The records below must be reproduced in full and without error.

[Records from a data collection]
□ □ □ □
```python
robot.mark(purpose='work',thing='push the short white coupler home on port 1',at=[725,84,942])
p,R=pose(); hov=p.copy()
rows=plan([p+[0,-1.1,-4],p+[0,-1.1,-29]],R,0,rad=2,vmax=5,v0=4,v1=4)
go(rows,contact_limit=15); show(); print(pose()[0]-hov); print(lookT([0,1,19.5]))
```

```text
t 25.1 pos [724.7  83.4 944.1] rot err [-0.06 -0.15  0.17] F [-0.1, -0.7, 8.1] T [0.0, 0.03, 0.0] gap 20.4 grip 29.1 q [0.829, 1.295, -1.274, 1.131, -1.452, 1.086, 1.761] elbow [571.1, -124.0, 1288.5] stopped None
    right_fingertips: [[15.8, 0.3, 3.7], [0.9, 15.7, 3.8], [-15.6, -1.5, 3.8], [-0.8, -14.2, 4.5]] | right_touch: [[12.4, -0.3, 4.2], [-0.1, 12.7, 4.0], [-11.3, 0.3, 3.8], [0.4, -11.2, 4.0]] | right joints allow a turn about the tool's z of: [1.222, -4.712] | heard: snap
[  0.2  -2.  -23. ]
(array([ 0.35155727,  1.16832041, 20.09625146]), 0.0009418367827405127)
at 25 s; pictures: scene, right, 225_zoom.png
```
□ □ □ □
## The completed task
```python
robot.mark(purpose='work',thing='push the short white coupler home on port 1',at=[725,84,942])
p,R=pose(); hov=p.copy()
rows=plan([p+[0,-1.1,-4],p+[0,-1.1,-29]],R,0,rad=2,vmax=5,v0=4,v1=4)
go(rows,contact_limit=15); show(); print(pose()[0]-hov); print(lookT([0,1,19.5]))
```

```text
t 25.1 pos [724.7  83.4 944.1] rot err [-0.06 -0.15  0.17] F [-0.1, -0.7, 8.1] T [0.0, 0.03, 0.0] gap 20.4 grip 29.1 q [0.829, 1.295, -1.274, 1.131, -1.452, 1.086, 1.761] elbow [571.1, -124.0, 1288.5] stopped None
    right_fingertips: [[15.8, 0.3, 3.7], [0.9, 15.7, 3.8], [-15.6, -1.5, 3.8], [-0.8, -14.2, 4.5]] | right_touch: [[12.4, -0.3, 4.2], [-0.1, 12.7, 4.0], [-11.3, 0.3, 3.8], [0.4, -11.2, 4.0]] | right joints allow a turn about the tool's z of: [1.222, -4.712] | heard: snap
[  0.2  -2.  -23. ]
(array([ 0.35155727,  1.16832041, 20.09625146]), 0.0009418367827405127)
at 25 s; pictures: scene, right, 225_zoom.png
```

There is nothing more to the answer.